Ну вот теперь и ещё одна смерть, как чудесное избавление от того, что ты сумасшедший. Мы с Алёшей тоже, кстати, двинутые, потому что к пятому гробу стали рассуждать о странном одинаковом запахе от каждого тела. От кого-то сильнее, от кого-то меньше, но так, или иначе там не пахнет человеком. Пахнет горелым пластиком, кожзаменителем, аммиаком, нагретым воском, но уже не человеком.
Так что даже если вы сойдёте с ума, или будете болеть, или страдать, однозначно будете продолжать пахнуть очень жизненно, неприятно порой до блевоты (как от бомжа), но не пустым полиэтиленовым пакетом. Для меня своего рода полуоткрытие, какая жизнь лучше и качественее, амёбы, или вечномандящего существа. Хороши обе, от резкого осознания осознания того, что вот был прблемный человек, а вот уже предмет.

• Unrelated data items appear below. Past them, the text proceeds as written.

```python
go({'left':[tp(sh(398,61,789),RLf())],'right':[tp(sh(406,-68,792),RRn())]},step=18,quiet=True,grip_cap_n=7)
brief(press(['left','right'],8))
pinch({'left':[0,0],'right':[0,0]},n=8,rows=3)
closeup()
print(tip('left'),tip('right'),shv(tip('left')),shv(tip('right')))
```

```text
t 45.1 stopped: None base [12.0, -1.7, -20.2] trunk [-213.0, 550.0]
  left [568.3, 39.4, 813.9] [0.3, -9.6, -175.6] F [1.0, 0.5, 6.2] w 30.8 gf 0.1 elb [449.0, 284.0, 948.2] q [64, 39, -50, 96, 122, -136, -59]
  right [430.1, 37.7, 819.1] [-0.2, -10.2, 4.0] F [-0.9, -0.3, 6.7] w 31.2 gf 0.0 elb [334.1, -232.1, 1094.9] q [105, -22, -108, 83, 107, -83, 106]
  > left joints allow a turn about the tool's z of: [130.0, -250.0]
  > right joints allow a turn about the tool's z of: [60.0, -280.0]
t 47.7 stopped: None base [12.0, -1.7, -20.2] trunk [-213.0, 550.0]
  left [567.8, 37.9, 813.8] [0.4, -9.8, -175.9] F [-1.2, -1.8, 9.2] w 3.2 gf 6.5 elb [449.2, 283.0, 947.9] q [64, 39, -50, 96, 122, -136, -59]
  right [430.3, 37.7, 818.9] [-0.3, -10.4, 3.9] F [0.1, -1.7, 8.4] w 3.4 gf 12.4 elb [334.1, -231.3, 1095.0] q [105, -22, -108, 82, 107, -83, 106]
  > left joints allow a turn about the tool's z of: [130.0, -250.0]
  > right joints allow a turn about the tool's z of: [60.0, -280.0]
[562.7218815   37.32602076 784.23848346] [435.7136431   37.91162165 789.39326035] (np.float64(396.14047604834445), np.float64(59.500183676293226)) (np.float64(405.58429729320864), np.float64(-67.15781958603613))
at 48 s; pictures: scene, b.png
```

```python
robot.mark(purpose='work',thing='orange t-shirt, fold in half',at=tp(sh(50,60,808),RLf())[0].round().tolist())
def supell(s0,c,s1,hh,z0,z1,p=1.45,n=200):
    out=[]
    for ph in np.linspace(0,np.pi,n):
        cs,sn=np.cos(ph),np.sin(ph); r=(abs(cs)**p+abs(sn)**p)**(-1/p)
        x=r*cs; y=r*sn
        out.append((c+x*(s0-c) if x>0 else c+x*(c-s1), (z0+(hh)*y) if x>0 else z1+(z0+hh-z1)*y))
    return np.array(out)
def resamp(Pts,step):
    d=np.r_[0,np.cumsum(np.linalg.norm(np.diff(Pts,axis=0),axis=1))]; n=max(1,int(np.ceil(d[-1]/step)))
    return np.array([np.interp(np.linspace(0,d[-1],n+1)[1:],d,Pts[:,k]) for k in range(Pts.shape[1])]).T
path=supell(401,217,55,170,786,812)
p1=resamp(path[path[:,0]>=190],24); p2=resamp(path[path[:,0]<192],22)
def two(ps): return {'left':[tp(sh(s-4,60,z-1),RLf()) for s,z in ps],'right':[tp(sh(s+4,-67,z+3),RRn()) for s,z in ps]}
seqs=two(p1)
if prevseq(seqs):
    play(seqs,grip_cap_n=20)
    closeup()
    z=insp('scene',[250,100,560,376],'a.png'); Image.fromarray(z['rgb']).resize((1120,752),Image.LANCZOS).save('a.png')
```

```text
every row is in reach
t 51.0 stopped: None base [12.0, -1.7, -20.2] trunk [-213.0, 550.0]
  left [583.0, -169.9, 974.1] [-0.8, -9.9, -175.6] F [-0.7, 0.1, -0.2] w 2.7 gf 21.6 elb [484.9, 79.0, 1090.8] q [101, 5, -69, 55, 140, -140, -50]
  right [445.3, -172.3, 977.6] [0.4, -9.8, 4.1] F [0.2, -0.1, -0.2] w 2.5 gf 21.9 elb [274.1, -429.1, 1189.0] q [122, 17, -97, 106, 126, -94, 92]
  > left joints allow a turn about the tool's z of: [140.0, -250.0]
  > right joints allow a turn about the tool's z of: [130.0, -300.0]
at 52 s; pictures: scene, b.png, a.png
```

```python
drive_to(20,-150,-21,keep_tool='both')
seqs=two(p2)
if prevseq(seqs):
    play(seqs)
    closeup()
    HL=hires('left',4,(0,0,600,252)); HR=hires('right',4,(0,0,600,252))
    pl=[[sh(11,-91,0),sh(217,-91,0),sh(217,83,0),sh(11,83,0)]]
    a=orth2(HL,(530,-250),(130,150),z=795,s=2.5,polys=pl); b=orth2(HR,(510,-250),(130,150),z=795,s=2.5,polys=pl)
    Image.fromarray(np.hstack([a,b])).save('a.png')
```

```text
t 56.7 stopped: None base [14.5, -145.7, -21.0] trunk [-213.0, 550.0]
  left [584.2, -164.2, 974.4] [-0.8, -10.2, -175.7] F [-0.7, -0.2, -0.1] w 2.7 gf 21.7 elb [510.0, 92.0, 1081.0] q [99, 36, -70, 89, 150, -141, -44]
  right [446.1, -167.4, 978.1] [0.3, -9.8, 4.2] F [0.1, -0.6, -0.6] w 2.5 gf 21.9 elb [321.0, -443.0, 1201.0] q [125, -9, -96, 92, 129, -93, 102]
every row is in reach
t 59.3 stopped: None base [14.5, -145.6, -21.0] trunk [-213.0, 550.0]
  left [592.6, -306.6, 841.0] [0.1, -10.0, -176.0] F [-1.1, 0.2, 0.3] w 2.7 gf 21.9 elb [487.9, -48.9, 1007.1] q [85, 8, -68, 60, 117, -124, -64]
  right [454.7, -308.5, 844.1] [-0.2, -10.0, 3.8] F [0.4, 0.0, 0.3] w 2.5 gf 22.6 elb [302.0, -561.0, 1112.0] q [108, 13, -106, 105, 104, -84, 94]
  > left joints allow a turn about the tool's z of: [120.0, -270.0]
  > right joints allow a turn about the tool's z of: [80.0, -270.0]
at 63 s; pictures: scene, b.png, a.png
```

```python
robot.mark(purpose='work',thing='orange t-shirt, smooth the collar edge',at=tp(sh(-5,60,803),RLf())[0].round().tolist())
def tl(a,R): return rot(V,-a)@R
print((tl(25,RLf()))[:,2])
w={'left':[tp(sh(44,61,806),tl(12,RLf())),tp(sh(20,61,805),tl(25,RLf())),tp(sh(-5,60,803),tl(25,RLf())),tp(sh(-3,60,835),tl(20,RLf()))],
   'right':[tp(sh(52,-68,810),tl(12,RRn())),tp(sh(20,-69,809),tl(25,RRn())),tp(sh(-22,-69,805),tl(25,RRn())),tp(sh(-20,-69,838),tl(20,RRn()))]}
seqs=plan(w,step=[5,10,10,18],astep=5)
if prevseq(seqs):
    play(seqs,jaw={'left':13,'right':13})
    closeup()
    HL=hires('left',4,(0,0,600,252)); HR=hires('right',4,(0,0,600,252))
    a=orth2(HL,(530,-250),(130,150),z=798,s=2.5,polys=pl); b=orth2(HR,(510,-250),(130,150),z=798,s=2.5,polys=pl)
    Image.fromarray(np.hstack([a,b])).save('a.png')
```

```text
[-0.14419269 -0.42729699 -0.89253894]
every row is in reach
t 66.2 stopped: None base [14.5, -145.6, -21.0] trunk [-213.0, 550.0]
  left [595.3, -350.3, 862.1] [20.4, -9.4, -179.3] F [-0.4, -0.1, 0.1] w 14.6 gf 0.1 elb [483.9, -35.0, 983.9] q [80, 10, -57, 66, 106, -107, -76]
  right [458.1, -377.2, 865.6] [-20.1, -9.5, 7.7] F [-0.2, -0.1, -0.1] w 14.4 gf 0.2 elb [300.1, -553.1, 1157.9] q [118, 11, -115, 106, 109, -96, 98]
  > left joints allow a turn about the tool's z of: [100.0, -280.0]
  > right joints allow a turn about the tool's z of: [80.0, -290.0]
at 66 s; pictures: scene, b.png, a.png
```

Бабулька, очень своенравная при жизни, лежала в белом платочке, которого никогда не носила и в гипюровом синем платье в рост. Маленькая такая, прям ну очень маленькая. В заострившихся чертах угадывалось всё красноперовское, всё и от Лёши и от Оли и от бати лёшиного. Форма лба, носа, ноздрей, скул, брови, такая отправная точка всех тех черт, которые я очень люблю.
Все эти прибамбасы красно-черные, белые покрывала, венки и высиживания возле гроба, нафига всё это надо весь этот ёбаный натюрморт. Ни за что не захотела бы я, что бы на меня вот так сидели и пялились.
Леша нормально, он всегда нормально, без преувеличений. Слезу одну видела только один раз, когда папу перевели в реанимацию, а Лёша об этом узнал и пришёл вечером рассказал. И то увидела-то случайно.